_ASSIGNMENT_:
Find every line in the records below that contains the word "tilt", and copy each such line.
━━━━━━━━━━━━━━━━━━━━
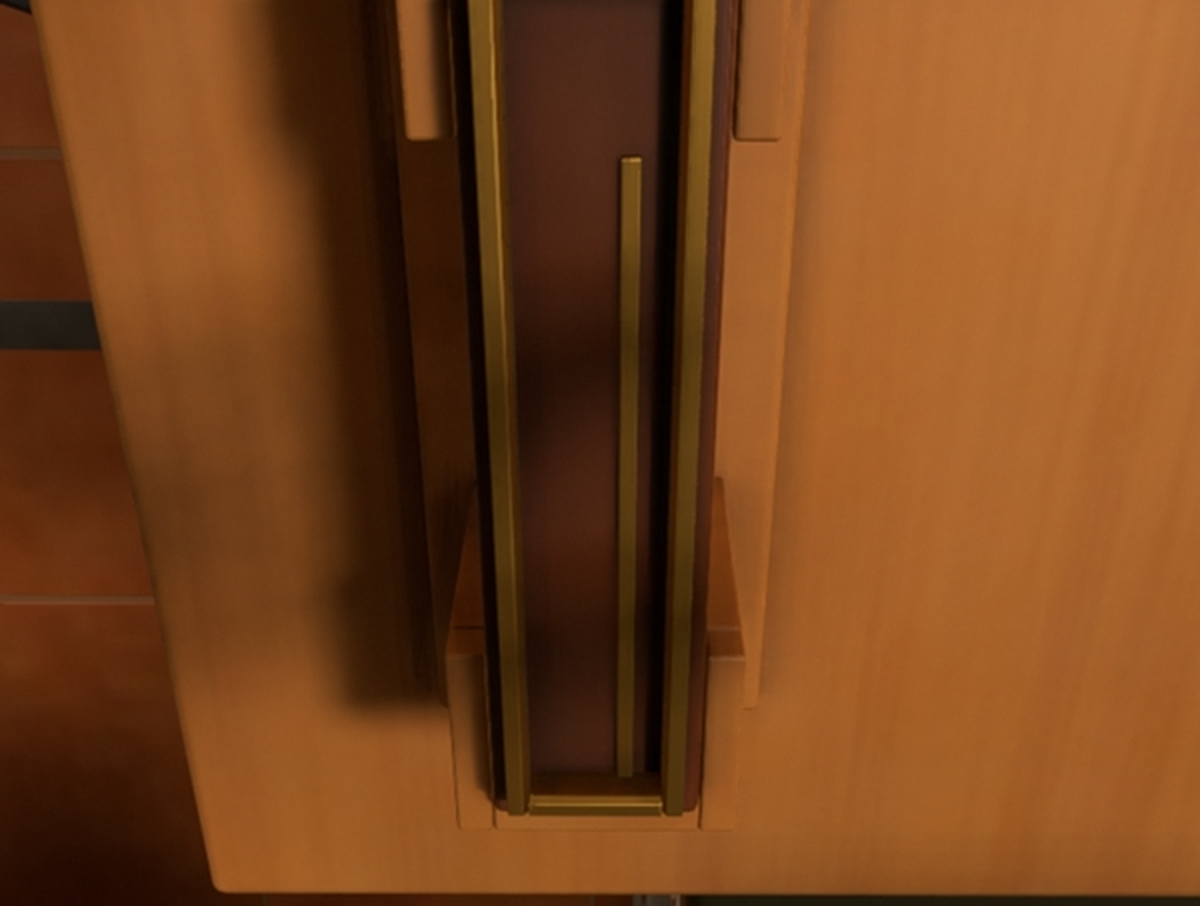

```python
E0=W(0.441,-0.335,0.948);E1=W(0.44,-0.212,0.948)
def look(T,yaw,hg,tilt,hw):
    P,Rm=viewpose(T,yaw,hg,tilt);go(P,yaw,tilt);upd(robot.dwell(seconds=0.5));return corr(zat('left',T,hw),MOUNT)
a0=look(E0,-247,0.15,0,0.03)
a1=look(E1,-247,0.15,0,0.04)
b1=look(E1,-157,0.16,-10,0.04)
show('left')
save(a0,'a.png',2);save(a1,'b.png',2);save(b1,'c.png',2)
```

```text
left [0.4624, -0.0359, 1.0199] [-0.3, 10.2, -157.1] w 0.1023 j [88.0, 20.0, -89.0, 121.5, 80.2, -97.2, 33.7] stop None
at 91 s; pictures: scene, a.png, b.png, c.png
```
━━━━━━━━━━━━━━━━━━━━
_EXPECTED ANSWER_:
def look(T,yaw,hg,tilt,hw):
    P,Rm=viewpose(T,yaw,hg,tilt);go(P,yaw,tilt);upd(robot.dwell(seconds=0.5));return corr(zat('left',T,hw),MOUNT)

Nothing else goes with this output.